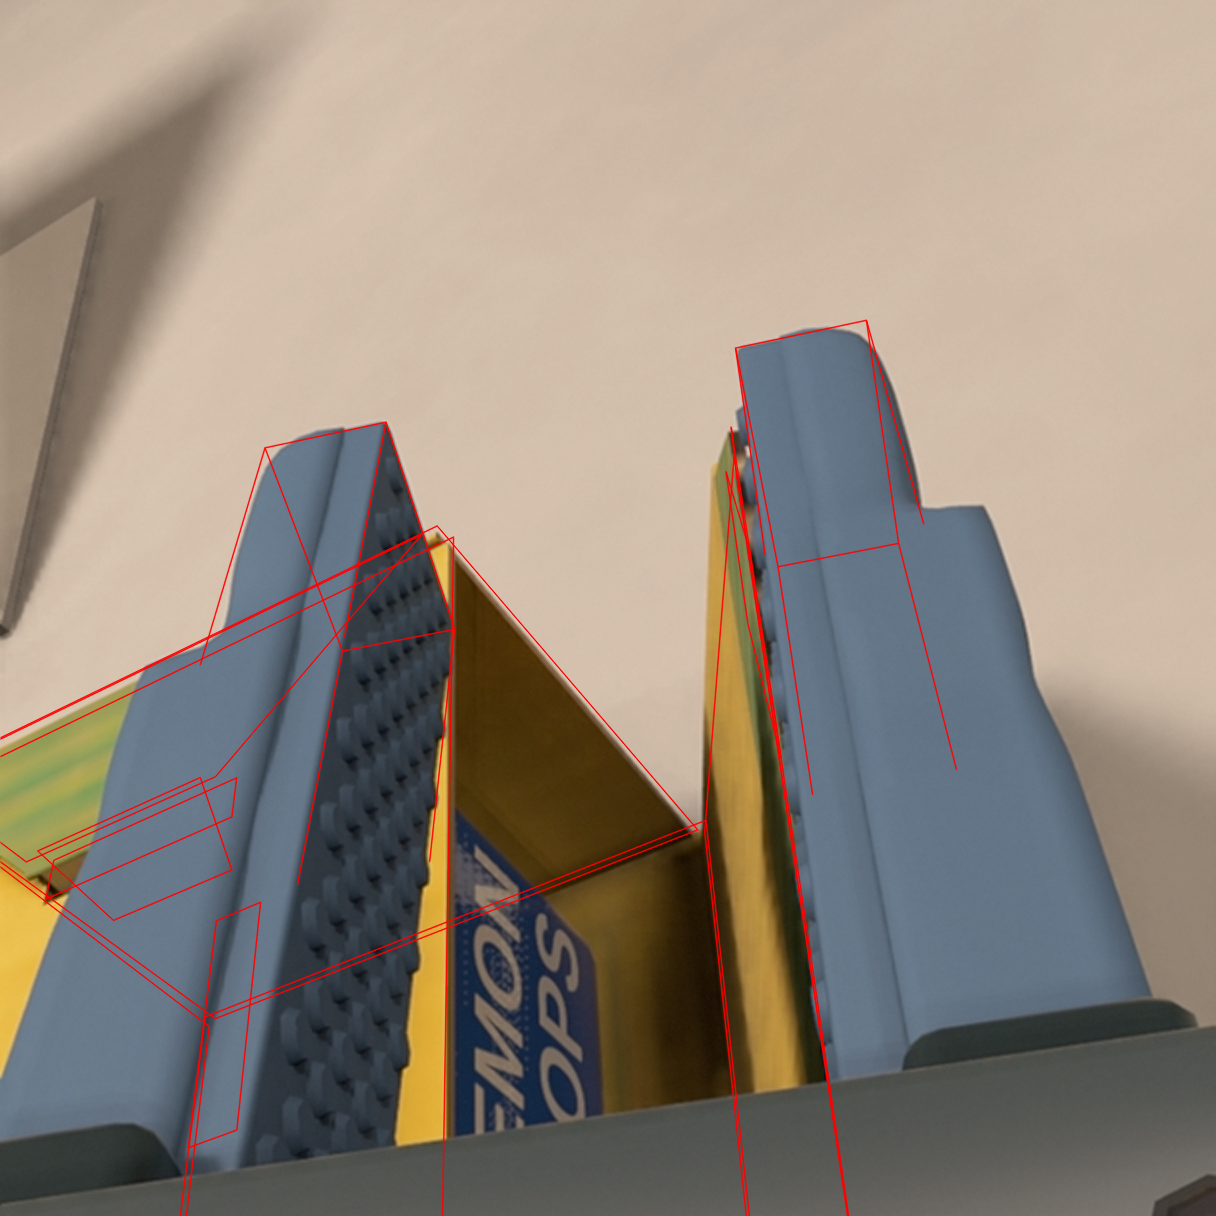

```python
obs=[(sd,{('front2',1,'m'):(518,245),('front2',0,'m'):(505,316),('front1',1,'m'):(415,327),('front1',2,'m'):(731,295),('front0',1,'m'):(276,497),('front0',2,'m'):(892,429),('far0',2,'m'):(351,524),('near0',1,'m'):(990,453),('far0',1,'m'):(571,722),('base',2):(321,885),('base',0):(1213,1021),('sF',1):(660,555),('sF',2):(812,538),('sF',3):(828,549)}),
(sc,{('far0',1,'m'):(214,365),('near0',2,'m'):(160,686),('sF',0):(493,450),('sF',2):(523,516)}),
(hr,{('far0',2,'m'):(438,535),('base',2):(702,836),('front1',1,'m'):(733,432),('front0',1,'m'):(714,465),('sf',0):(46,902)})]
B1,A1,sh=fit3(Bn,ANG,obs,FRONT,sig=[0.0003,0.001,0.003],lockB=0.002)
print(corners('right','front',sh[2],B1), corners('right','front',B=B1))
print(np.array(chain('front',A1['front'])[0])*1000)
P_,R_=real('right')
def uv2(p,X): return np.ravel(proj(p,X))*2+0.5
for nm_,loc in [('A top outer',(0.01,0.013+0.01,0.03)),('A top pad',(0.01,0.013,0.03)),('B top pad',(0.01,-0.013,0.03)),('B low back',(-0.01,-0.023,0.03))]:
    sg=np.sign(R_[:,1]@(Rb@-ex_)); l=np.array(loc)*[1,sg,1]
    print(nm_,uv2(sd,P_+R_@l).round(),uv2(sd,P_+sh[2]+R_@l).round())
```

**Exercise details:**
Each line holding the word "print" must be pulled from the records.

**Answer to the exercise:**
print(corners('right','front',sh[2],B1), corners('right','front',B=B1))
print(np.array(chain('front',A1['front'])[0])*1000)
    print(nm_,uv2(sd,P_+R_@l).round(),uv2(sd,P_+sh[2]+R_@l).round())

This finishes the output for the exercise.